Jouer avec le feu

L'ouvrage:
Un jour, le jeune Ted LeClare montre le fusil de son père à ses amis, Bobby et Kevin Denison. Il charge l'arme pour leur montrer comment on fait. C'est alors que Kevin tue accidentellement son frère. Au moment où Ted doit être interrogé, sa mère l'adjure de ne pas avouer qu'il a chargé l'arme.

Critique:
Le roman raconte l'espèce de parcours initiatique que connaît Ted après le meurtre. Certains vont le regarder différemment. Un groupe d'adolescents jouant les rebelles et se croyant investis d'une mission va le prendre sous sa coupe. Le lecteur pense tout de suite que Ted, déjà éprouvé, va mal tourner. Pourtant, le jeune garçon réfléchit, analyse ses actes et ceux de ses semblables. Ses choix ne sont pas toujours très bons, mais j'ai trouvé sympathique de sortir d'une ligne toute tracée. Ted finira par se rendre compte que son meilleur conseiller n'est autre que lui-même, comme le lui dit son oncle. Il est un peu perdu entre ce qu'on lui dit, le monde qui bouge autour de lui, mais son instinct le guide.
Je ne sais pas trop quel âge il a, mais il y a un contraste entre ce qu'il vit (il connaît aussi ses premiers émois charnels) et l'intégrité comme innée dont il fait preuve. L'auteur entretient le contraste en le désignant comme «le gamin», ce qui laisse entendre qu'il est jeune. On comprend ses actes et ses motivations, mais il gardera quand même une petite part de mystère.

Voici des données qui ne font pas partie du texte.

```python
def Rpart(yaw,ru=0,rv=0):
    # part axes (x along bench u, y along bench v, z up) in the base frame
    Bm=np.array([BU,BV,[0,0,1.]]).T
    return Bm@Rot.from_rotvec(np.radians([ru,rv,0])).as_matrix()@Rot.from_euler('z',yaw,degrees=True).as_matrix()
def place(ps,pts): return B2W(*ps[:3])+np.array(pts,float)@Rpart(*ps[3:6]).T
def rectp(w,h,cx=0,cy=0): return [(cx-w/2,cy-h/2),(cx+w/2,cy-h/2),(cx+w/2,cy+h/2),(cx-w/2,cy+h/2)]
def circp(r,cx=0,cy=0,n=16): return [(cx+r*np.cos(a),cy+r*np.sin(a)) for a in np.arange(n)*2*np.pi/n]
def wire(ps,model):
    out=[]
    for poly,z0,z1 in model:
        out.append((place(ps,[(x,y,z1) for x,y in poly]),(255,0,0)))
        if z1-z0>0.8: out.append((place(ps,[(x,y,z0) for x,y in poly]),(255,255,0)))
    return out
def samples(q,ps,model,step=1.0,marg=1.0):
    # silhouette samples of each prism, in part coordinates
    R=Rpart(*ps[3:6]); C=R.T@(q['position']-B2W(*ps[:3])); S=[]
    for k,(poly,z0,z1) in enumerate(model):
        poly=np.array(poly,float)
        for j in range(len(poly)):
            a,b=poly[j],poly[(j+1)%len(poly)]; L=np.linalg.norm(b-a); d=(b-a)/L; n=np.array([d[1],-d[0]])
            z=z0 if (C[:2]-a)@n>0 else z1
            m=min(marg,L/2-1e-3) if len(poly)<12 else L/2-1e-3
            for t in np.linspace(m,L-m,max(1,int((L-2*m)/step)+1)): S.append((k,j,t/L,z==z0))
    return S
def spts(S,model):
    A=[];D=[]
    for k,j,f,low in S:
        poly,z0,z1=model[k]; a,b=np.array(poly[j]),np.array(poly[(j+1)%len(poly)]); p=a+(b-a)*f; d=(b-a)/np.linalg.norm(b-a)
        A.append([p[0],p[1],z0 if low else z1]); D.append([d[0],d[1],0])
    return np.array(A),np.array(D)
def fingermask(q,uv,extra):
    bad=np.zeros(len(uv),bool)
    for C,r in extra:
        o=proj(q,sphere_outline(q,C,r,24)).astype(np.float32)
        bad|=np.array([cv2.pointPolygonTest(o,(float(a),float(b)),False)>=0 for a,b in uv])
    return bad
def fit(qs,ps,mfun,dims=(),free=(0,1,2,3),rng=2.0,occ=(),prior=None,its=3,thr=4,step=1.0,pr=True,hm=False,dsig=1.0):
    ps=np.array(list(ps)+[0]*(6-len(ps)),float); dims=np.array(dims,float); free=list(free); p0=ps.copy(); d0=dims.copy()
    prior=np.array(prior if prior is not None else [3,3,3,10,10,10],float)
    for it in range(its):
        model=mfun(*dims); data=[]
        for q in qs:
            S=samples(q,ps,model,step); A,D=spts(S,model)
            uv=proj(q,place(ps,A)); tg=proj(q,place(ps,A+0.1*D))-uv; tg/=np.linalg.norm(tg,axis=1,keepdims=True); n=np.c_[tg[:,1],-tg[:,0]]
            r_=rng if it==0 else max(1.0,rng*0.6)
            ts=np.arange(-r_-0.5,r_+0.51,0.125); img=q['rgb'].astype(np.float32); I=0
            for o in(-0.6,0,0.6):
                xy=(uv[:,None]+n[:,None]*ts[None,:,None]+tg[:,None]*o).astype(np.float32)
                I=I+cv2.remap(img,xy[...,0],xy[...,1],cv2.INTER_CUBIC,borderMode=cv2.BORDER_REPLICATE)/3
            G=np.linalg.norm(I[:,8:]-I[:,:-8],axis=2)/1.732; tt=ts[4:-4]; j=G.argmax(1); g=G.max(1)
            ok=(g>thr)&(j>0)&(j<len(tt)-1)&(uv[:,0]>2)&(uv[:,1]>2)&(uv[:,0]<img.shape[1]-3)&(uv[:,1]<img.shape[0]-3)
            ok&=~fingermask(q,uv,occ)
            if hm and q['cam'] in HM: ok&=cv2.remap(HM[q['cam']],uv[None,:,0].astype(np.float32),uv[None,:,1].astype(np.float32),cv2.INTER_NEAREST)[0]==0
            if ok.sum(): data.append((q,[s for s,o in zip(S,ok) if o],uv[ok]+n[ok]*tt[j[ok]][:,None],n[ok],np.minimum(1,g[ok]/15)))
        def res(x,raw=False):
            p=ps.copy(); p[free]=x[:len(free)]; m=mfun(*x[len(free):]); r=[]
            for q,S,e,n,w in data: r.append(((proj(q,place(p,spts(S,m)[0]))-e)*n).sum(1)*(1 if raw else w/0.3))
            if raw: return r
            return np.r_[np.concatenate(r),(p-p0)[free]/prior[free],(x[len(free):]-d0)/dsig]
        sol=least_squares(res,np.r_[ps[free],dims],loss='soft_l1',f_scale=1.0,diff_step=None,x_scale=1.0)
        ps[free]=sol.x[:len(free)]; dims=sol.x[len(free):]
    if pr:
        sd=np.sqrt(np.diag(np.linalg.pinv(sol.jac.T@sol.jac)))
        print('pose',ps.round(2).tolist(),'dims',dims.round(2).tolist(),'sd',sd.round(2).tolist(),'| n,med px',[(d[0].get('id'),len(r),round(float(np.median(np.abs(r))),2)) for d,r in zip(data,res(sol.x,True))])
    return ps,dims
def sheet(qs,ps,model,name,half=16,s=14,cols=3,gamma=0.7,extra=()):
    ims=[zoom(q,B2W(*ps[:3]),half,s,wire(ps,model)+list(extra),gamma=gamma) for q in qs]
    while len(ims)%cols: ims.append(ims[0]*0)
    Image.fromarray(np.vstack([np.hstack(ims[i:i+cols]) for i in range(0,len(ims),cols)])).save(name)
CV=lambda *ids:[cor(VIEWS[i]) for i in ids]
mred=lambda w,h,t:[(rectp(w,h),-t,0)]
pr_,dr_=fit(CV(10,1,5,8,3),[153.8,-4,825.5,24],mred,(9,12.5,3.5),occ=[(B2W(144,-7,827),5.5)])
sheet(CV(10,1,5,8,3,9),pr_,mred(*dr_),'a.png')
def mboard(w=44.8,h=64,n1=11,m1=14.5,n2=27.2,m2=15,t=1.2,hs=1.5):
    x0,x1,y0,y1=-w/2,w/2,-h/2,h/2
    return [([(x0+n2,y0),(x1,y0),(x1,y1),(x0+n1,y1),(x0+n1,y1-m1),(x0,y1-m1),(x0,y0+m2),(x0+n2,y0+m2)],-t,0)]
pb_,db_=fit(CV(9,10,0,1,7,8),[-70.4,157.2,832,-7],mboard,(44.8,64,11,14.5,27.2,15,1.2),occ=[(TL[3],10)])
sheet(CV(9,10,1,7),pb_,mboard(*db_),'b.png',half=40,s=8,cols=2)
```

J'ai moins aimé sa mère. Elle reproduit un comportement qu'elle avait enfant, et c'est aussi peu salutaire qu'à l'époque. Elle s'englue dans un raisonnement dont elle ne veut pas démordre, persuadée que la vérité sera toujours pire que ce qu'elle s'obstine à dire, en dépit du bon sens. Elle aime son fils, mais ne cherche pas (ou ne parvient pas) réellement à l'aider, surtout au moment crucial... En outre, les parents de Ted ne prennent pas vraiment ses désirs en compte. Le jeune garçon ne veut pas déménager. Sans forcément accéder à son souhait, ses parents pouvaient l'écouter et le réconforter. Ted se construit donc seul, tirant des leçons de ses expériences. Une aide discrète et inattendue lui viendra de son oncle. Cela m'a étonnée car je le voyais un peu rustre... Comme quoi, il faut balayer les préjugés.

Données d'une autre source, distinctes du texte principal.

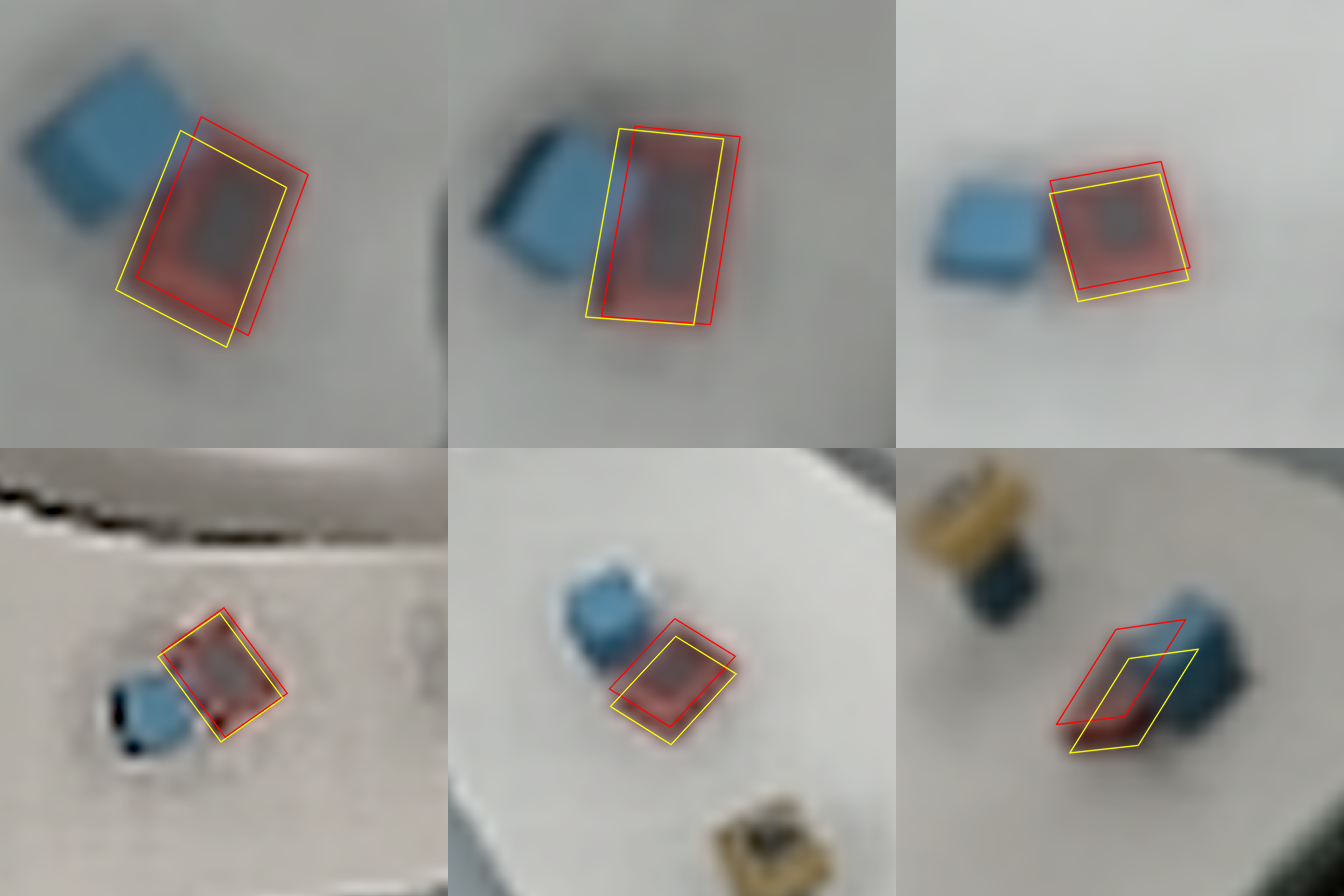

Certains diront que l'auteur n'est pas très réaliste. Je pense que si. Il bouscule les clichés en montrant un adolescent dont un accident va bouleverser la vie, qui s'engage sur une mauvaise pente, mais qui ne va pas forcément mal finir. Je pense que ce genre de choses est plus fréquent qu'on ne le pense. On voit davantage ceux qui ne peuvent se relever à cause de choses arrivées dans leur enfance, ce n'est pas pour ça qu'il n'y a pas d'autres chemins. J'ai également aimé que les policiers ne soient pas ses êtres suffisants et bornés qu'on trouve dans beaucoup de romans. Ici, ils écoutent, prennent la personne en considération, ne tentent pas de piéger qui que ce soit.
D'autre part, l'auteur n'est pas stupide: il n'a pas créé une fin toute rose, ce qui aurait été totalement incongru. La fin va bien avec le reste du livre.

Un livre réaliste, bien pensé, bien écrit, optimiste sans exagération, mesuré (malgré la plupart des événements qui s'y passent).

Éditeur: Christian Bourgois.
La version audio que j'ai entendue a été enregistrée par Martine Moinat pour la Bibliothèque Sonore Romande.